Should I cover a wall with vinyl records, if so.. What should I use to put them on the wall? And they shouldn't cause noise distortion, should they?
you should be able to buy transparent "sleeves" that you can hang on the wall - mine store 4 records, vertically. Looks beautiful.
This is the 21st century. Cover your wall with iPods. (broken 1st gen ones off of eBay to keep costs down) It'll absolutely blow people's minds.
Personally, I wouldn't do that. Scanning a cover, printing it in a larger format and frame it: yes. But putting vinyls, figures comics or whatever on the wall seems so juvenile to me After I had read the title of this thread, I thought you were considering to built a shelf to cover one entire wall with vinyls. That would look absolutely awesome, but the collection needs to embrace at least 3000-5000 vinyls to fill it, depending on the size of the wall. :crying:
I made a little coffee table out of old cassettes. It is fucking rad - but I could have made a better one if I had a better acrylic tabletop - like those pink ones that look fluorescent. I want to make a lamp with old vinyl covers and red bull cans, but I haven't gotten off my lazy arse to make the mechanism.
I say decorate without destroying someone's art. My brother has "picture frames" that are made for putting records into. Not almost-free, but they look great and don't screw anything up.
A good example (if an overexpensive one) are these: http://www.firebox.com/product/1368/Album-Art-Frame?via=ser
No you want to store them vertically. Gravity likes to warp things. And by vertical, I mean exactly vertical, ideally.
No, vinyl should ideally be stored straight up. Also, laying them flat gives rise to stacking them on top of each other, squishing covers and distorting the vinyl.
Ideally they should be contained in a zero g chamber with complete darkness. Usually what I tend to do with my vinyls is take a large tupperware tub and fly into space and sort of scoop up space into my tub. The key is to put the lid on really quick so space doesn't get out. When you descend back to earth, make sure you enter the atmosphere at one of the poles where it's not as hot. When I get back home it's just a matter of shoving the the vinyls into the tub quickly before too much space seeps out.

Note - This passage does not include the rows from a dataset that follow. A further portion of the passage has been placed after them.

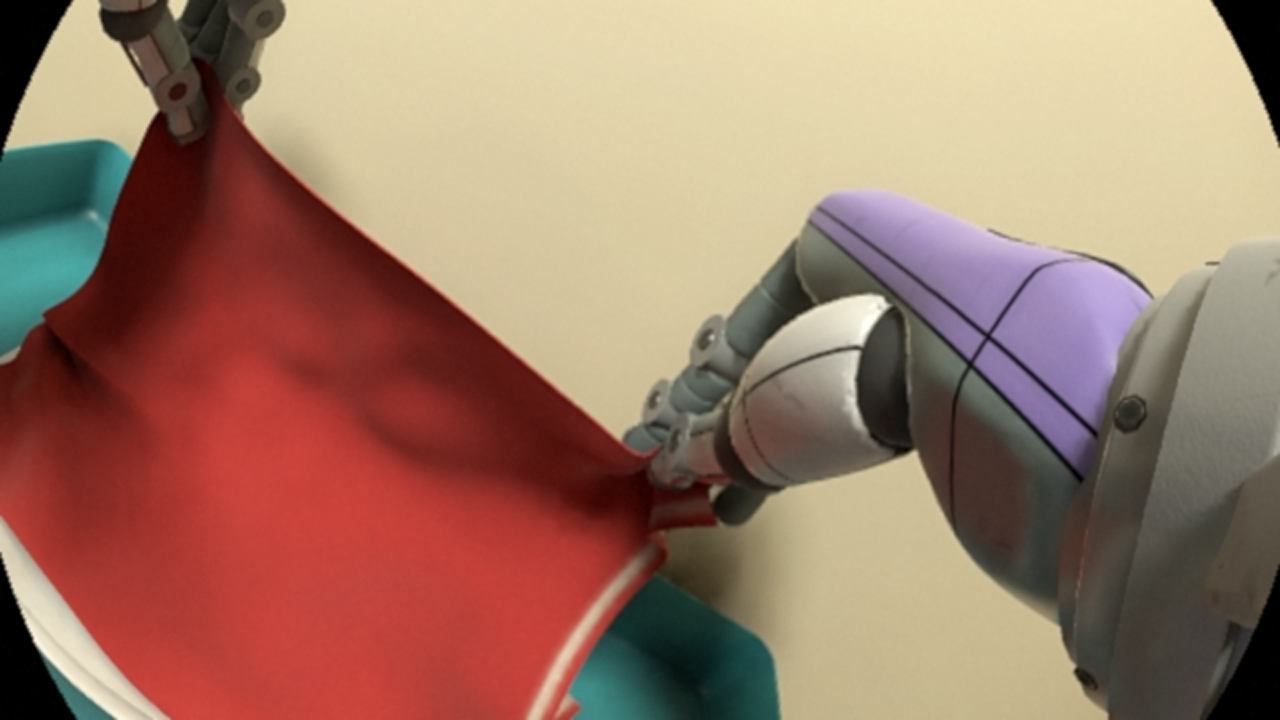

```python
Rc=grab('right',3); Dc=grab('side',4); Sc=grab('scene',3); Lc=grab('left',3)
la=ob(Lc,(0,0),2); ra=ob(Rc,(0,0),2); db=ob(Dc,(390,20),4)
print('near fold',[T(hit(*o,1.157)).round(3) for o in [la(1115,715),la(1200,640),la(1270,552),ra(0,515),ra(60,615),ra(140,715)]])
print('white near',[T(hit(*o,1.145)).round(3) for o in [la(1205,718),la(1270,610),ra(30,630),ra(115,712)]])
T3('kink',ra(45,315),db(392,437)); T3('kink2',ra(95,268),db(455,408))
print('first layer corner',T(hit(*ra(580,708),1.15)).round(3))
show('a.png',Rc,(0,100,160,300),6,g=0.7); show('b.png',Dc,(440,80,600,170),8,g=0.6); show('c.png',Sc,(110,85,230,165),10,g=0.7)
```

i just order space in a can, it's the easier way to do it. Some would argue that because it's artifical space pressure (or ASP as those in the Zero-G community call it) it's effect won't be as great as authentic space. But I can't tell the difference, in fact science supports that the human ear can't tell the difference between natural space and space in a can. but you've always been a purist Jon.